Saturday, October 12, 2024

28th Sunday in Ordinary Time Year B

In today's reading from Mark 10: 17-30, the rich young man asks Jesus, "Good teacher, what must I do to inherit eternal life?" and Jesus answers: “Why do you ask me about what is good? There is only one who is good. If you wish to enter into life, keep the commandments.”

In his encyclical Veritatis Splendor, St. John Paul II says about this gospel:
Before answering the question, Jesus wishes the young man to have a clear idea of why he asked his question. The ‘Good Teacher’ points out to him – and to all of us – that the answer to the question, “What good must I do to have eternal life?” can only be found by turning one’s mind and heart to the ‘One’ who is good: “No one is good but God alone.” Only God can answer the question about what is good, because he is the Good itself. 
To ask about the good, in fact, ultimately means to turn towards God, the fullness of goodness. Jesus shows that the young man’s question is really a religious question, and that the goodness that attracts and at the same time obliges man has its source in God, and indeed is God himself. God alone is worthy of being loved “with all one’s heart, and with all one’s soul, and with all one's mind.” He is the source of man’s happiness. Jesus brings the question about morally good action back to its religious foundations, to the acknowledgment of God, who alone is goodness, fullness of life, the final end of human activity, and perfect happiness.
Christ and the Rich Young Man, by Heinrich Hoffman (Riverside Church)


Saturday, October 5, 2024

27th Sunday in Ordinary Time Year B

In the beginning of today's gospel reading, taken from Mark 10: 2-16, Jesus is questioned by the Pharisees about divorce. “Is it lawful for a man to divorce his wife?” In part of his his response, he quotes from Genesis 2:24, "For this reason a man will leave his father and mother and be united to his wife, and the two will become one flesh."

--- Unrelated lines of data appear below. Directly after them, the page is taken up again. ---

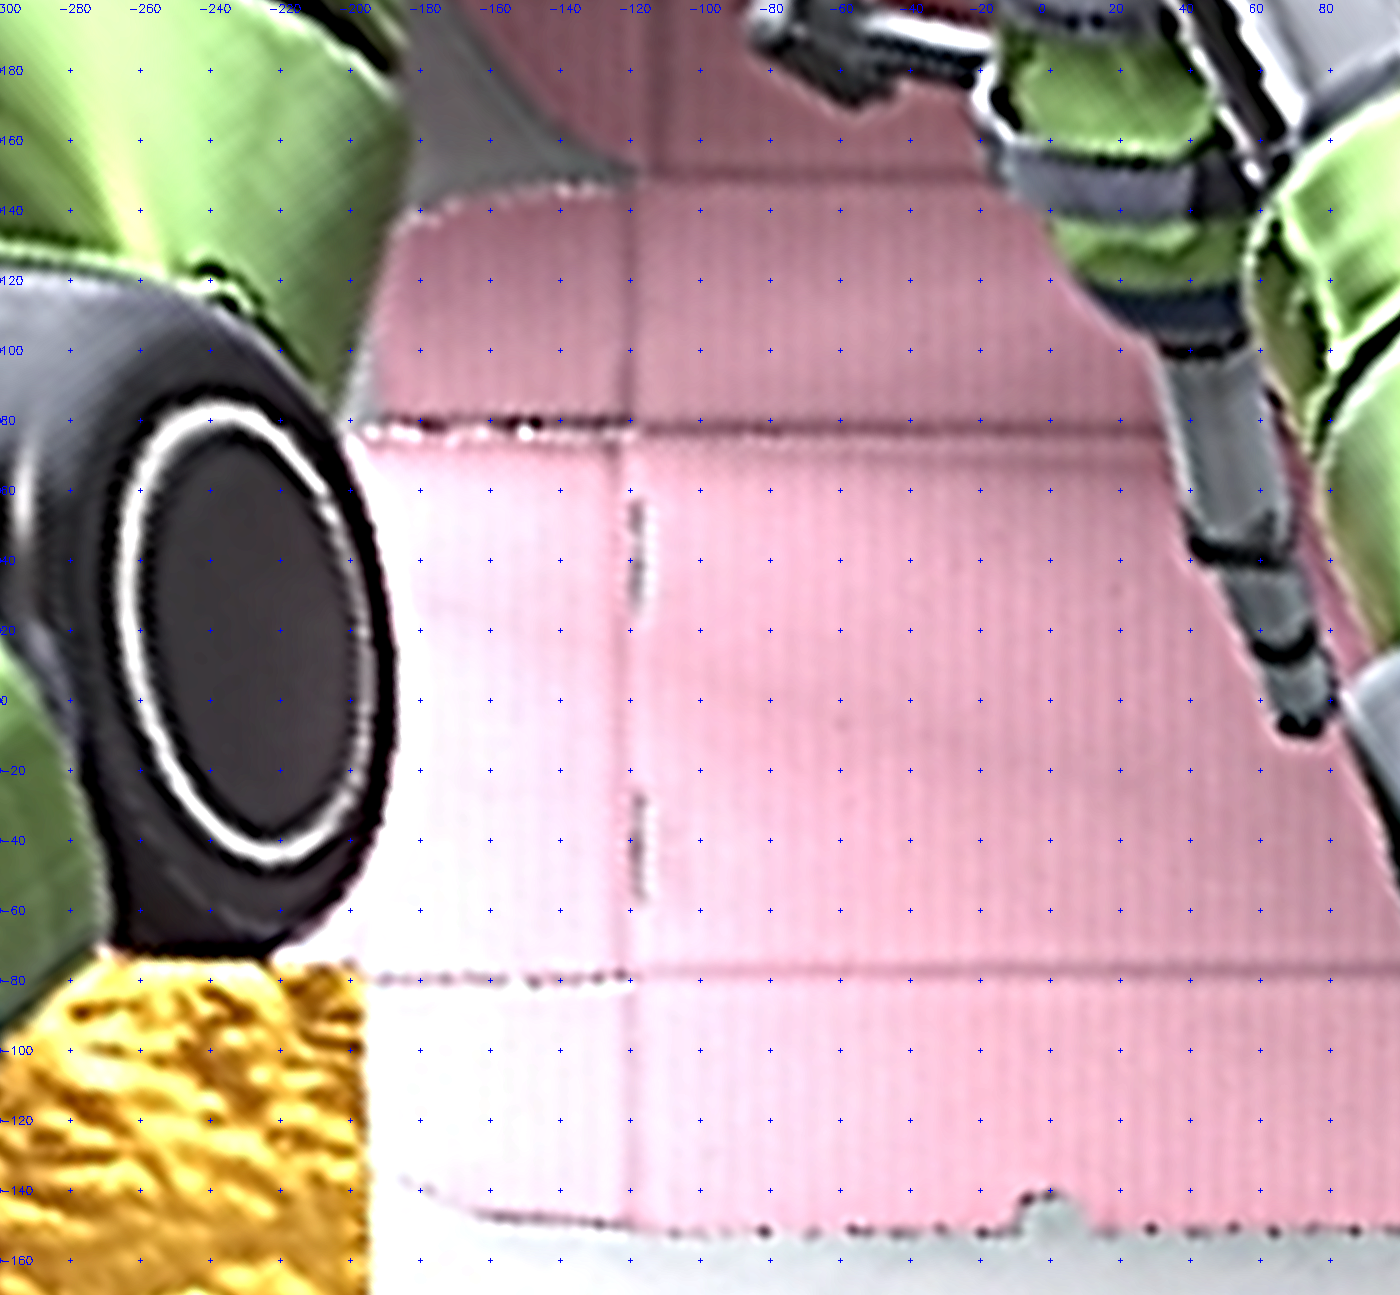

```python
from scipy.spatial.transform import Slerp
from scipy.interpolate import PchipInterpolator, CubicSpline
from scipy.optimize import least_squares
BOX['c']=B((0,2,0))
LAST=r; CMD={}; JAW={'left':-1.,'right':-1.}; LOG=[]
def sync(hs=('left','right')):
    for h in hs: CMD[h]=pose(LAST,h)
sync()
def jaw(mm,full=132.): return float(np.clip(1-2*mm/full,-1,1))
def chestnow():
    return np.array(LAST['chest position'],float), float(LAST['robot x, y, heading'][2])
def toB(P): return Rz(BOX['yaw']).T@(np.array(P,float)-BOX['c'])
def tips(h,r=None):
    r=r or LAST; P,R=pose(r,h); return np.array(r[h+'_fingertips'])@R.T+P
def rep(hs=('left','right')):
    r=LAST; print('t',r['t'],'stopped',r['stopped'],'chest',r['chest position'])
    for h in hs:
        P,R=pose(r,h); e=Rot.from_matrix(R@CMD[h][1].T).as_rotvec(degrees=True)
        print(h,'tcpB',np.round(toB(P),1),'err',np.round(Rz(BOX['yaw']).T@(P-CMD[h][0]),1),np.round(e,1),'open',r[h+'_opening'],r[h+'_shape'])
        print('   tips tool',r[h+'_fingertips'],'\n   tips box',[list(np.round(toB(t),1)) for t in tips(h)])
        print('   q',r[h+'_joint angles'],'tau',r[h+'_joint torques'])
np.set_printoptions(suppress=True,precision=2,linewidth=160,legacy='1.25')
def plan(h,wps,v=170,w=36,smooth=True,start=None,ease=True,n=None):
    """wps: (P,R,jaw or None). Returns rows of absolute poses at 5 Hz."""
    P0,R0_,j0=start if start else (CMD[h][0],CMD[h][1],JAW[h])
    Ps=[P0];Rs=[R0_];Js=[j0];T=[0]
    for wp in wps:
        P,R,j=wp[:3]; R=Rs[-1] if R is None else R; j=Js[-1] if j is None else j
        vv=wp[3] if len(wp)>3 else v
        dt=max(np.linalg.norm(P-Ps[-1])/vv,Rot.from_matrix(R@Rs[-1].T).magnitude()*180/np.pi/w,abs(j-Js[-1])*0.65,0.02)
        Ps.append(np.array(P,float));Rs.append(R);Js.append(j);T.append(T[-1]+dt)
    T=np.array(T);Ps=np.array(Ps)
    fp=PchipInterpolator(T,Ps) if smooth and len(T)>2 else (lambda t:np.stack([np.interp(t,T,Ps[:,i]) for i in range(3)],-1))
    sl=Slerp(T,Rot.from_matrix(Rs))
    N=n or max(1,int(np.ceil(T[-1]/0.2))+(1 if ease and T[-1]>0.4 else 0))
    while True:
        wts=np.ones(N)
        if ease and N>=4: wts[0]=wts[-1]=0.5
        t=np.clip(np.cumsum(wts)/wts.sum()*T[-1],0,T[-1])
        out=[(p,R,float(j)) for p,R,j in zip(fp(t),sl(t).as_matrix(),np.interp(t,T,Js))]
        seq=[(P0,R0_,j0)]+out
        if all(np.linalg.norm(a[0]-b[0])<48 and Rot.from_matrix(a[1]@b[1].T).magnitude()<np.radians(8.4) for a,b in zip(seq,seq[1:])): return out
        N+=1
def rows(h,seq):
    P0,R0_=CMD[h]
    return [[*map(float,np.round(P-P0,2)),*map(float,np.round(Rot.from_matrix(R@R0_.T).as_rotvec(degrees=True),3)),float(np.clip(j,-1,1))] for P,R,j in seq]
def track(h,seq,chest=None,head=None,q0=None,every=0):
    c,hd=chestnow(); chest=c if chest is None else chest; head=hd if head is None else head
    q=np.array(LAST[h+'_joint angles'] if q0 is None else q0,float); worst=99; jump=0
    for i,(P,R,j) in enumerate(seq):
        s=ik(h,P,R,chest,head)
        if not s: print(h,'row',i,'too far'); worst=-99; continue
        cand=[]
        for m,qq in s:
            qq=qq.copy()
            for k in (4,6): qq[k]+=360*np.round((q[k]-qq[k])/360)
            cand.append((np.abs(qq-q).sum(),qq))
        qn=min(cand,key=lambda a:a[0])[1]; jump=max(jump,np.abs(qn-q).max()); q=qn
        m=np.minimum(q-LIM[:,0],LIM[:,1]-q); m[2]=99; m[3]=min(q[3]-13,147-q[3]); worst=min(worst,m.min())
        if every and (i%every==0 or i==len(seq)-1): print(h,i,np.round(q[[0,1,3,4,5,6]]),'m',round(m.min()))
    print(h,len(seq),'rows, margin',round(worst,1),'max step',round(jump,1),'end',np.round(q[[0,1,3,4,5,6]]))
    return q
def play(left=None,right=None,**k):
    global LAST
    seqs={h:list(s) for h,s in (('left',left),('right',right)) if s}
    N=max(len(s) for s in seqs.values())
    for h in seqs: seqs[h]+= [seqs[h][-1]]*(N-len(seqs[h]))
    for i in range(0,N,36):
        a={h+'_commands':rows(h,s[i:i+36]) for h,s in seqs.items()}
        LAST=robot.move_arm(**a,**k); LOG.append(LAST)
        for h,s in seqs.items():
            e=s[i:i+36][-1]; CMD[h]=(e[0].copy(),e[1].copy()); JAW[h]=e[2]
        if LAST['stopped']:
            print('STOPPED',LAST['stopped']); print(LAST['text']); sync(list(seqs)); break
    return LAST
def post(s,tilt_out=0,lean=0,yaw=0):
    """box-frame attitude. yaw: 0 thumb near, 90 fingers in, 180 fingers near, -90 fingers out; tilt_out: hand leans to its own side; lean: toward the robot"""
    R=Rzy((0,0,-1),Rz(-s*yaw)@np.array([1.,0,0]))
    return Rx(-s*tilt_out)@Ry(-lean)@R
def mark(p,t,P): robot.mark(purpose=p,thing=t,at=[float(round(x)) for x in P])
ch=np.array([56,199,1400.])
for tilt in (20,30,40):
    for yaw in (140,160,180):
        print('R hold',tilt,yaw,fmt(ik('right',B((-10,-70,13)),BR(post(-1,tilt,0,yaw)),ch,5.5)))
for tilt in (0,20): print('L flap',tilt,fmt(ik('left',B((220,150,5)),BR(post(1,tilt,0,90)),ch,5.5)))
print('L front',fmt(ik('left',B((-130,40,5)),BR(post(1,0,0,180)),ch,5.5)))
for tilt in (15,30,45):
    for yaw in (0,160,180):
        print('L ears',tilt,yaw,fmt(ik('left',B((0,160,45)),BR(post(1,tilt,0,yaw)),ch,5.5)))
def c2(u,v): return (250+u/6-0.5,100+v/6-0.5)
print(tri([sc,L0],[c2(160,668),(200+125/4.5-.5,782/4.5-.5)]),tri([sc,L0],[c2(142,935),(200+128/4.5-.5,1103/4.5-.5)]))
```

This image of marriage is a symbol of Christ and the Church. Jacob Serugh, a Syriac poet-theologian who died in 521 AD comments on this image in a vivid homily:
Icon of Christ, the Bridegroom and Mary, the Bride Church, from Sacro Speco
Wives are not united to their husbands as closely as the Church is to the Son of God. What husband but our Lord ever died for his wife, and what bride ever chose a crucified man as her husband? Who ever gave his blood as a gift to his wife except the One who died on the cross and sealed the marriage bond with his wounds? Who was ever seen lying dead at his own wedding banquet with his wife at his side seeking to console herself by embracing him? At what other celebration, at what other feast is the bridegroom’s body distributed to the guests in the form of bread?
Death separates wives from their husbands, but in this case it is death that unites the bride to her beloved. He died on the cross, bequeathed his body to his glorious spouse, and now every day she receives and consumes it at his table. She consumes it under the form of bread, and under the form of the wine that she drinks, so that the whole world may know that they are no longer two but one.
May Christ the Bridegroom, who gave his life so that we might have life, unite us ever more closely to himself!